En uno de esos vagabundeos, la suerte quiso que su camino los llevara a una calle secundaria de un concurrido barrio de Londres. La calle era estrecha y lo que se suele llamar tranquila, pero de boyantes comercios entre semana. Al parecer, a todos sus habitantes les iba bien y, emulándose todos, esperaban que les fuera aún mejor, y dedicaban el superávit de sus ganancias a la coquetería; de tal modo que las fachadas de las tiendas se alzaban en dicho lugar con un aire de invitación, como filas de sonrientes vendedoras. Hasta los domingos, cuando ocultaban sus más floridos encantos y estaban comparativamente vacías, la calle refulgía en comparación con el lóbrego vecindario, como un fuego en un bosque; y con sus recién pintadas contraventanas, sus bien bruñidos latones y su general limpieza y vistosidad, captaba inmediatamente la vista del transeúnte y la complacía.

A dos puertas de una esquina, a mano izquierda yendo hacia el este, la entrada de un patio interrumpía la línea; y justo en ese punto, sobresalía el hastial de un edificio tosco y siniestro. Era de dos pisos de altura, sin ventanas, sin otra cosa que una puerta en la planta baja y una pared ciega de descolorido ladrillo en la superior; y en todos sus detalles, mostraba las señales de un prolongado y sórdido abandono. La puerta, que no tenía ni aldaba ni campanilla, estaba cuarteada y desteñida. Los vagabundos se cobijaban en su hueco y raspaban los fósforos en sus paneles; los niños hacían sus negocios en los escalones; los colegiales probaban sus navajas en las molduras y, durante casi una generación, nadie se había presentado a expulsar a los aleatorios visitantes o reparar sus estragos.
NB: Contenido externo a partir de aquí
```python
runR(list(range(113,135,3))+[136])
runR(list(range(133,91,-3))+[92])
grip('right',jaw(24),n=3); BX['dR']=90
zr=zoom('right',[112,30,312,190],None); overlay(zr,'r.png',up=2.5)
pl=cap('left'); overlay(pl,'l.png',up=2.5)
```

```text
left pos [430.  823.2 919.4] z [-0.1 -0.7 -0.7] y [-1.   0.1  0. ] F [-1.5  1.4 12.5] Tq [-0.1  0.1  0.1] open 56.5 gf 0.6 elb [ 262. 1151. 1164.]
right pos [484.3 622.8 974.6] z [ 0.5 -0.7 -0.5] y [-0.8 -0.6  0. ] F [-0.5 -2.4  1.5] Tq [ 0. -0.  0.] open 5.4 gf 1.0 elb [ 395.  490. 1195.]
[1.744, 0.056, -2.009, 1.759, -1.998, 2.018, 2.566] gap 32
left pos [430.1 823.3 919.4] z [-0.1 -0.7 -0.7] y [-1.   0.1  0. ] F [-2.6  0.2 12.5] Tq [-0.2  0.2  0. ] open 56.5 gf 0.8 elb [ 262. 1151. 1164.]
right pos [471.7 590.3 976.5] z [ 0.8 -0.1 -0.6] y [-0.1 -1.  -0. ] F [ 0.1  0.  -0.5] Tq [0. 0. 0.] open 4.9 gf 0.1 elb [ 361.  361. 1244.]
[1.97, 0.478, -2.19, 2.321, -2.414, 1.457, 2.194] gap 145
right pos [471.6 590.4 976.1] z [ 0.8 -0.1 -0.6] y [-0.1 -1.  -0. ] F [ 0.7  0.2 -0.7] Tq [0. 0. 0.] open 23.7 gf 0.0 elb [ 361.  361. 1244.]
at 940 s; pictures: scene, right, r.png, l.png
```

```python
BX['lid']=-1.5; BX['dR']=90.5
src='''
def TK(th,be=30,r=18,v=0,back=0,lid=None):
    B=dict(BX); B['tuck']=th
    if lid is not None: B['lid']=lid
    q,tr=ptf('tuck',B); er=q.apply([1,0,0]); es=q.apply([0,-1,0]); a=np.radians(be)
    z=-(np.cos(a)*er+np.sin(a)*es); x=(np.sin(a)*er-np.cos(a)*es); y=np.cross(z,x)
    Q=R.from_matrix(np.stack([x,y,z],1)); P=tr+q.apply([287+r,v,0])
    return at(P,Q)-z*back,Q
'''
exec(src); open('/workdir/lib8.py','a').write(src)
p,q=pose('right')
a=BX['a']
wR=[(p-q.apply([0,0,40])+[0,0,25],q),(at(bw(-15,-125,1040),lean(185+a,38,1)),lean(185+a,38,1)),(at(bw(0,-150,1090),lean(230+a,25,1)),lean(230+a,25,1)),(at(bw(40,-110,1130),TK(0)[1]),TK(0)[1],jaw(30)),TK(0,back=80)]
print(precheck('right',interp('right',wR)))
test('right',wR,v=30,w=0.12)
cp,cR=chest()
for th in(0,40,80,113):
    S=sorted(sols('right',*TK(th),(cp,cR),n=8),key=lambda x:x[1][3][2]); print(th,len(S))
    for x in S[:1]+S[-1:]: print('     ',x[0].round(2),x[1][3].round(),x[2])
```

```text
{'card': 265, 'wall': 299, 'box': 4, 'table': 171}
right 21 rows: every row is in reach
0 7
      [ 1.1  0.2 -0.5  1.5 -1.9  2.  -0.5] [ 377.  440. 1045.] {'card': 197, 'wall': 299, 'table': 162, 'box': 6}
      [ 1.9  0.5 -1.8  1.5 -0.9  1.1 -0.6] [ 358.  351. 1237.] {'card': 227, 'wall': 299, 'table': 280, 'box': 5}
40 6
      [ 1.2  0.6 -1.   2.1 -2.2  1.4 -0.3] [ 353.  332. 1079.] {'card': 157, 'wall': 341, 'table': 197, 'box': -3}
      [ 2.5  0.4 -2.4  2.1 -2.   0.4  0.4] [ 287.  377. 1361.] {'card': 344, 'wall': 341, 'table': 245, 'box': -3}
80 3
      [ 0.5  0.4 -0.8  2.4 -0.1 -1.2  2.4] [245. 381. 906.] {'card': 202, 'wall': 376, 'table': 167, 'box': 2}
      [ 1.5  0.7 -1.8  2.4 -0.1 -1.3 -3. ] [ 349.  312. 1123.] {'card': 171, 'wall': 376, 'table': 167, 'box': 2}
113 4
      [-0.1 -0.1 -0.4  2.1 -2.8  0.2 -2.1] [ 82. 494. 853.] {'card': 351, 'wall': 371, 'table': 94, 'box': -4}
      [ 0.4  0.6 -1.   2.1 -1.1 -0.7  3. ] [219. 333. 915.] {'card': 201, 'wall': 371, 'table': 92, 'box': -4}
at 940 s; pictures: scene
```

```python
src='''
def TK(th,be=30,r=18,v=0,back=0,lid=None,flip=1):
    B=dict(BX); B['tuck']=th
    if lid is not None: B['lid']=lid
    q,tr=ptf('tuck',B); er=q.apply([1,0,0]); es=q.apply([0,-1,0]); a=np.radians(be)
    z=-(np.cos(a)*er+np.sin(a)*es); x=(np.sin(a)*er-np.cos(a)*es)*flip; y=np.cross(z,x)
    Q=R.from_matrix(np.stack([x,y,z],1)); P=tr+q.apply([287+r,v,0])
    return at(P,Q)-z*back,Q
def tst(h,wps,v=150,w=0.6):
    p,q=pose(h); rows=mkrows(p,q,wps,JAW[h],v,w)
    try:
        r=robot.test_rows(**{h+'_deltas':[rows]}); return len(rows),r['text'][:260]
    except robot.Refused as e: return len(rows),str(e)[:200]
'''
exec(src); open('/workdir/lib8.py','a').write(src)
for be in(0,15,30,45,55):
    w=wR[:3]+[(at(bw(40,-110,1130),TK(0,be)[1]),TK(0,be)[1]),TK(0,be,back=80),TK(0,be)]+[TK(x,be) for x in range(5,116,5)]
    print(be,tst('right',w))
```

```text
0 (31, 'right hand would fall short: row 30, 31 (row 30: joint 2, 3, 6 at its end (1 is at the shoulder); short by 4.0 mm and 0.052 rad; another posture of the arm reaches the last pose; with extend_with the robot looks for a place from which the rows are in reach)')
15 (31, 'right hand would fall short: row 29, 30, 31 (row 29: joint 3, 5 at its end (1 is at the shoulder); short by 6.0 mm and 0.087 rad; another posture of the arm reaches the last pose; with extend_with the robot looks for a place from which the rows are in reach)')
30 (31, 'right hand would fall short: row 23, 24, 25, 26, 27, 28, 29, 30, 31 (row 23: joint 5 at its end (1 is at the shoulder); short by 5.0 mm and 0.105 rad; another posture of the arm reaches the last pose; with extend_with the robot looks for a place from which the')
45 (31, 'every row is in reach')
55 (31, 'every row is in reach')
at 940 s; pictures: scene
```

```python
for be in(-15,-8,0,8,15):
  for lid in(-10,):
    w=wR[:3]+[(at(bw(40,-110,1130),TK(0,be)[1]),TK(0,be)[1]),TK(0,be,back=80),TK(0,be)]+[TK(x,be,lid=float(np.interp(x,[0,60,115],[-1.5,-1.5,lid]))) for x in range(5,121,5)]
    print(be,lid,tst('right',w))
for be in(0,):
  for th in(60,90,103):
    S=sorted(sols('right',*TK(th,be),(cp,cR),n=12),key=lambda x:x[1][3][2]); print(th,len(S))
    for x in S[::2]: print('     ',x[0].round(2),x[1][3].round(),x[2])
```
El Sr. Enfield y el abogado estaban en el otro lado de la calle; pero, cuando llegaron a la altura de la entrada, el primero alzó su bastón y la señaló.

—¿Se ha fijado alguna vez en esa puerta? —preguntó. Y cuando su acompañante respondió afirmativamente, añadió—: Mi mente la tiene asociada a una historia de lo más extraña.

—¿En serio? —dijo Utterson, con un leve cambio de voz—. ¿Y qué historia es ésa?